Aujourd’hui, c’est en tant que développeur web que je vais vous parler de l’ensemble des compétences que je peux mettre au service des entreprises et des particuliers intéressés par la création et les technologies d’un site web dynamique et attractif.

Avant d'aborder ensemble les notions de balisage sémantique, web services, interactivité, référencement naturel et accessibilité pour tous, ou encore, Ruby on Rails, J2EE, Ajax, Flash, XHTML et CSS, je vais brièvement vous présenter les exigences qui m’ont guidé dans ce maelstrom technologique :

  • des sites qui fonctionnent correctement, exempts de bogues, grâce à des pratiques de programmation rigoureusement orientées objet ;
  • l’évolutivité garantie par une architecture logicielle souple et extensible ; une sécurité fiable grâce au choix de langage et de plateforme de développement éprouvé pour leur robustesse ;
  • un code respectueux des conventions d’écriture, lisible et documenté qui pourra être repris par n’importe quel autre développeur ;
  • une accessibilité optimum établie par une séparation stricte des aspects sémantique, graphique et comportemental ;
  • l’apport de fonctionnalités et d’animations pour une ergonomie proche de celui d'une application de bureau.

Les problématiques du web actuel

Les pratiques du web actuel, ralliées sous la bannière du terme web 2.0, concentrent un certain nombre de problématiques engageant différents acteurs :

  • humains comme l’internaute, l’entreprise, le webmestre, le graphiste et le développeur,
  • non humains comme les moteurs de recherche, les sites web tierces, mais aussi les robots de collecte d'emails, les vers et autres troyens, à des fins de spamming.
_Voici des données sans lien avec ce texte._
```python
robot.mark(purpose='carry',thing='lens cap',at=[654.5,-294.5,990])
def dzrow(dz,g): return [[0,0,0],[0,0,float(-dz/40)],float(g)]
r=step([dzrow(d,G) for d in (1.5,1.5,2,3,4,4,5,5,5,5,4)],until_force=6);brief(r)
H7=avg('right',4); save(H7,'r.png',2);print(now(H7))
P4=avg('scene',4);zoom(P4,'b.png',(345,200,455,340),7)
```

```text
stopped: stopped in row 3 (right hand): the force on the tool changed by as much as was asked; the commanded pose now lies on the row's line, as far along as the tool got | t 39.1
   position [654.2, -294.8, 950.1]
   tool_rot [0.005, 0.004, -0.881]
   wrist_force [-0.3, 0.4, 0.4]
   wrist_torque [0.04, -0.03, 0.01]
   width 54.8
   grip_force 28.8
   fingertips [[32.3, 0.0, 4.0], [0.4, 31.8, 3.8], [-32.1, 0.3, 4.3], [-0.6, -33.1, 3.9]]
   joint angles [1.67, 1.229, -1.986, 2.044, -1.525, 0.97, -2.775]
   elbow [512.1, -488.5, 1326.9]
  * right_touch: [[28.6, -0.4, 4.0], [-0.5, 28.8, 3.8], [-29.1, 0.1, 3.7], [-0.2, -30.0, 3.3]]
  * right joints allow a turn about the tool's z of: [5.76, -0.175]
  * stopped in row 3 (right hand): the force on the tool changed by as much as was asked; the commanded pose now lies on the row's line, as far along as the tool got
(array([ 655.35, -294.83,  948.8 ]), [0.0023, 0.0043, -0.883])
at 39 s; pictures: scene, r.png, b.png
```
Le principal défi du web 2.0 est d’apporter des solutions rigoureuses et pérennes à ces problématiques, qui sont principalement les suivantes : la visibilité, l’accessibilité, la sécurité, l’évolutivité et l’interactivité

La visibilité

Etre vu par le plus grand nombre d’internautes est évidemment la priorité principale de la très grande majorité des sites web. Le référencement dit naturel, au vu du nombre gigantesque de sites proposant un contenu similaire, est un enjeu majeur. La visibilité n’implique cependant pas que le référencement, ce qui nous amène au point suivant.

L'accessibilité

L’accessibilité ne concerne pas que les personnes souffrant d’un handicap physique ou cognitif (15% des internautes mondiaux), mais aussi les internautes visualisant des pages web depuis un mobile, PDA, pocket PC, tablet PC ou tout autre matériel ne supportant pas les modes d’affichage d’un ordinateur.

La sécurité

La recrudescence des détournements de site web (par le biais des formulaires de contact par exemple) à des fins de spamming et de phishing est une des nombreuses facettes de la problématique sécuritaire du web 2.0. Mais ce n’est pas la seule. La plupart des sites ayant des besoins important en stockage, traitement et gestion de données, une architecture solide et puissante côté serveur, exempte de bogue et de faille de sécurité est vitale.

L'évolutivité

De nombreux sites souffrent d’une maintenance lourde et d’une évolutivité coûteuse, du à un code brouillon, non portable ou propriétaire par manque de conventions d’écriture. L’évolution des enjeux métiers ou de communication d’une entreprise et des enjeux technologiques du web est incompatible avec du code spaghetti.

L'interactivité

Le degré de sophistication des applications de bureau creuse sans cesse le fossé ergonomique avec des pages web statiques ne connaissant ni le glissé déplacé, ni même la mise à jour des données sans rafraîchissement. La relation utilisateur/interface graphique est donc un des aspects important de la notion d'interactivité d'une application web. Elle n'est reste néanmoins que la partie visible de l'iceberg. La relation utilisateur/utilisateur représente un autre aspect qui caractérise fortement le web 2.0, illustré d'ailleurs par le bourgeonnement des sites éditoriaux à contenu coopératif, dont wikipédia et un exemple de réussite. Le dernier aspect de l'interactivité est celui caractérisé par la relation agent/ressource, plus connu sous le nom de web services, un protocole permettant l'échange de données entre applications à travers le réseau. NetVibes, le portail web français personnalisable, en est une illustration poignant.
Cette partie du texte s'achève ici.